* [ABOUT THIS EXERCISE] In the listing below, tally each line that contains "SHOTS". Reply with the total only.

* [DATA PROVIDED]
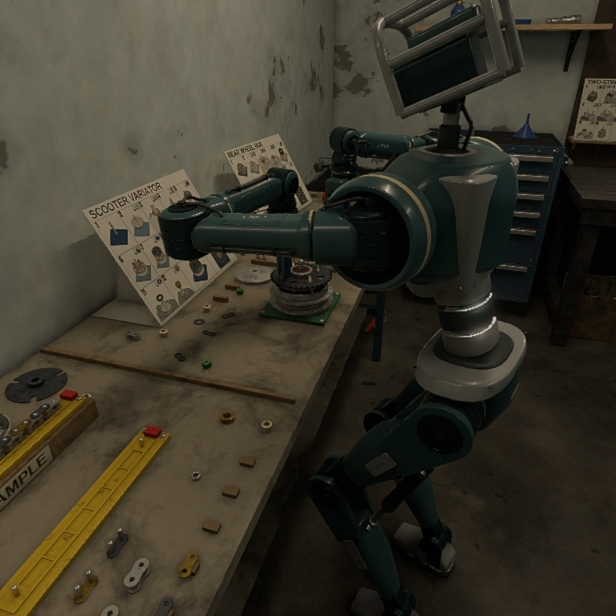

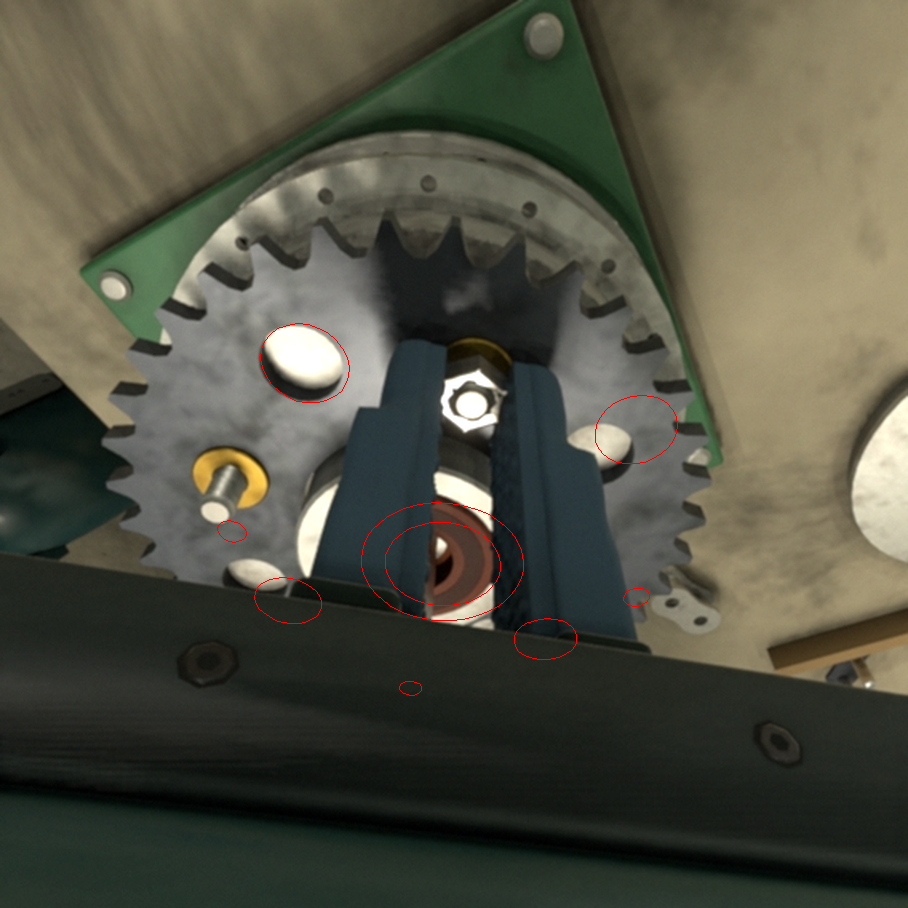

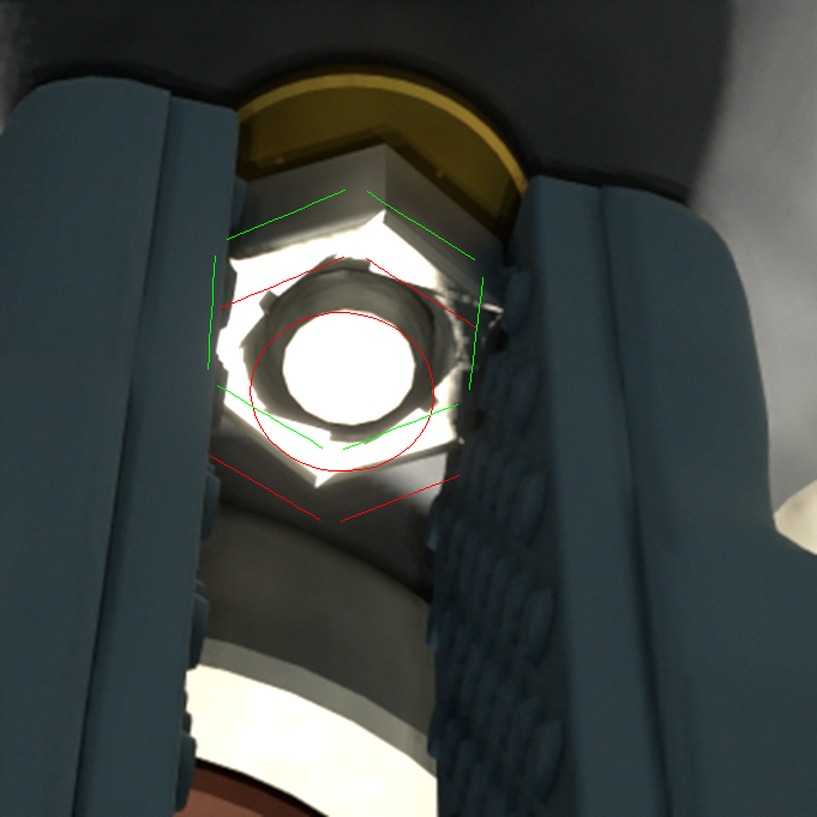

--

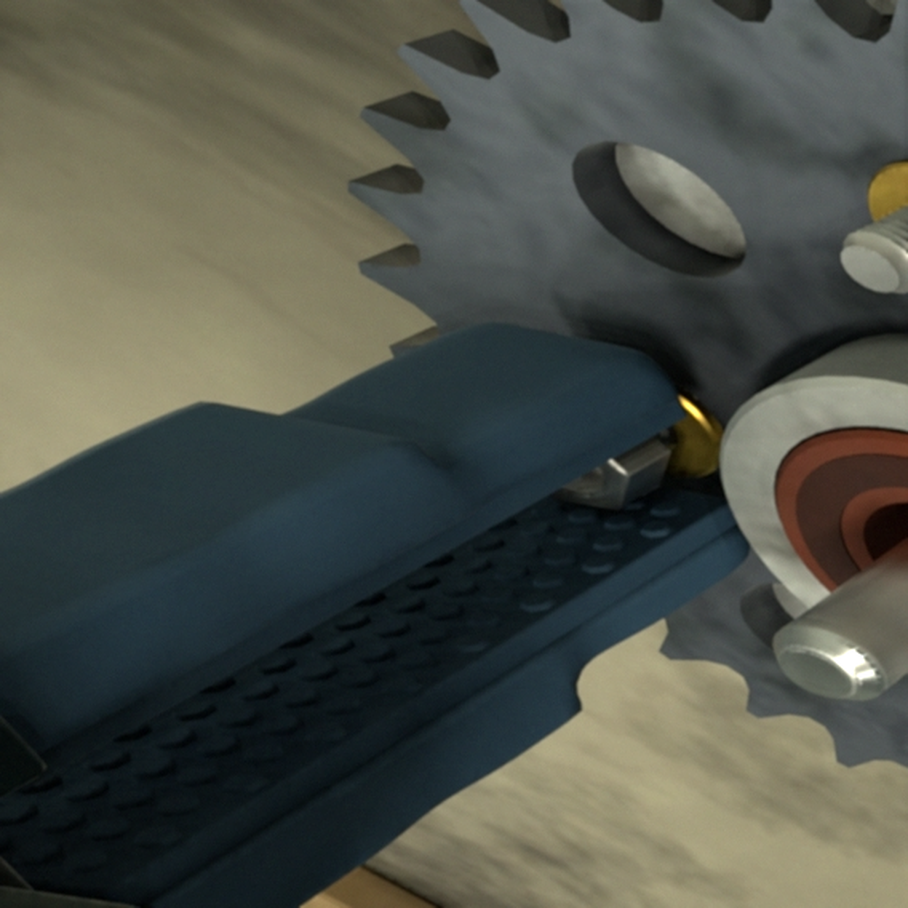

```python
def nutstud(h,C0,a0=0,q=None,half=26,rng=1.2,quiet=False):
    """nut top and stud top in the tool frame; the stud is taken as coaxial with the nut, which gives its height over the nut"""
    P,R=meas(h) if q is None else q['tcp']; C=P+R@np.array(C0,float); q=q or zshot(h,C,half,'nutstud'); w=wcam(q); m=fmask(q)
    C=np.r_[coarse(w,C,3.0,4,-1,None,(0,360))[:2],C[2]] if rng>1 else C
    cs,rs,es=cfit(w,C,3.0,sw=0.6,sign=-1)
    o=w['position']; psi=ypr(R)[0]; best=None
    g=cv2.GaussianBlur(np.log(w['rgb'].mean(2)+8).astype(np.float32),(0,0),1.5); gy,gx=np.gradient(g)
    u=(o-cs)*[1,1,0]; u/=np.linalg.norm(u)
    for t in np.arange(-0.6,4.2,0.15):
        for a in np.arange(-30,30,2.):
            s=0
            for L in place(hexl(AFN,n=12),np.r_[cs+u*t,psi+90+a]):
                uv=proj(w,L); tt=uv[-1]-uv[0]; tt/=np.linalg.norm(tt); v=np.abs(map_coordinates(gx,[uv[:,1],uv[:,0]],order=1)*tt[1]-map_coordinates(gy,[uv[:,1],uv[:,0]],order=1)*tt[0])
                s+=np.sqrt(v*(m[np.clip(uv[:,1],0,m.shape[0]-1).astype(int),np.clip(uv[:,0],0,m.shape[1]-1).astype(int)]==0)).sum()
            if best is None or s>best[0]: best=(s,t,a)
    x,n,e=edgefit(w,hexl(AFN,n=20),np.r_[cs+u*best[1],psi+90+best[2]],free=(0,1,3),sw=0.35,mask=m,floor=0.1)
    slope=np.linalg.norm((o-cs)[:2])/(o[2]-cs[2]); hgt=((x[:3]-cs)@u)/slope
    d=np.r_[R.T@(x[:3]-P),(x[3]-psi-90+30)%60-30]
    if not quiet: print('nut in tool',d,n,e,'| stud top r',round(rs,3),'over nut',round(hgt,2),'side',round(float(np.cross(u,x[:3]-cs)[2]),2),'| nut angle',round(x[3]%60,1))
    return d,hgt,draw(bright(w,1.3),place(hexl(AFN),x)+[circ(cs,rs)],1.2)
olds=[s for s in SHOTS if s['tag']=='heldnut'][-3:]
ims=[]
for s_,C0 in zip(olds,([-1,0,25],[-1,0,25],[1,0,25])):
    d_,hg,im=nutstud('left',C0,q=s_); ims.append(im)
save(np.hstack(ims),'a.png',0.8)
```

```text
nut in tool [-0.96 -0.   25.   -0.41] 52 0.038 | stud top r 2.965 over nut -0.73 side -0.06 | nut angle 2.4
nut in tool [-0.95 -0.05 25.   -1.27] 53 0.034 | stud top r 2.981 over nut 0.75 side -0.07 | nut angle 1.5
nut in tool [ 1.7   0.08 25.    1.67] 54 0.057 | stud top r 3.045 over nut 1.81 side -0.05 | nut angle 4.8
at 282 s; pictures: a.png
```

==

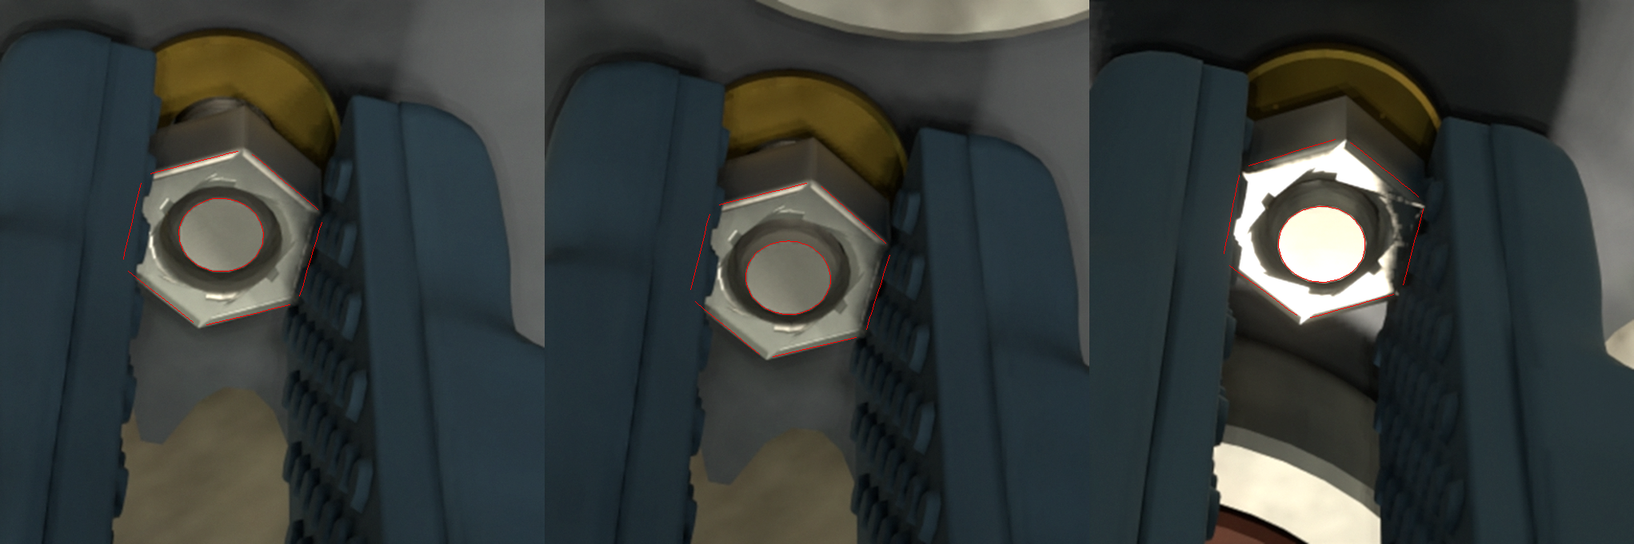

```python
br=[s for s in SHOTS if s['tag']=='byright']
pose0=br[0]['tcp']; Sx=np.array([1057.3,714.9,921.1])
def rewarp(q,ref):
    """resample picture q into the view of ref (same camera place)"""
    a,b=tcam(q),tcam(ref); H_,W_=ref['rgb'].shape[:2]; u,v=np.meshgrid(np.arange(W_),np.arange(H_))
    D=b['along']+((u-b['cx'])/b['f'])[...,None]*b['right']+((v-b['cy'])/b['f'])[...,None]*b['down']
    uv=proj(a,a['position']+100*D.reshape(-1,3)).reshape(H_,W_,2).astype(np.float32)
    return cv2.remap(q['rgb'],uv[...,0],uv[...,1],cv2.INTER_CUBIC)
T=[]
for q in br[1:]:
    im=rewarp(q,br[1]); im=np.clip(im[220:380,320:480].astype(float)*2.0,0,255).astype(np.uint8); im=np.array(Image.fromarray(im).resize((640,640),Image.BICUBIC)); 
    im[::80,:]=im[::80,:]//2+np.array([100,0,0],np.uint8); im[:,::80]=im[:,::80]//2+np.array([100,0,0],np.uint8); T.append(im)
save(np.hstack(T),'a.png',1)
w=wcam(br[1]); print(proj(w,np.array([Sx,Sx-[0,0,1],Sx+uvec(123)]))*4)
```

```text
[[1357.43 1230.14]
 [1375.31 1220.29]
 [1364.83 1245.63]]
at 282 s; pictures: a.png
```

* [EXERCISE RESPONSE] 2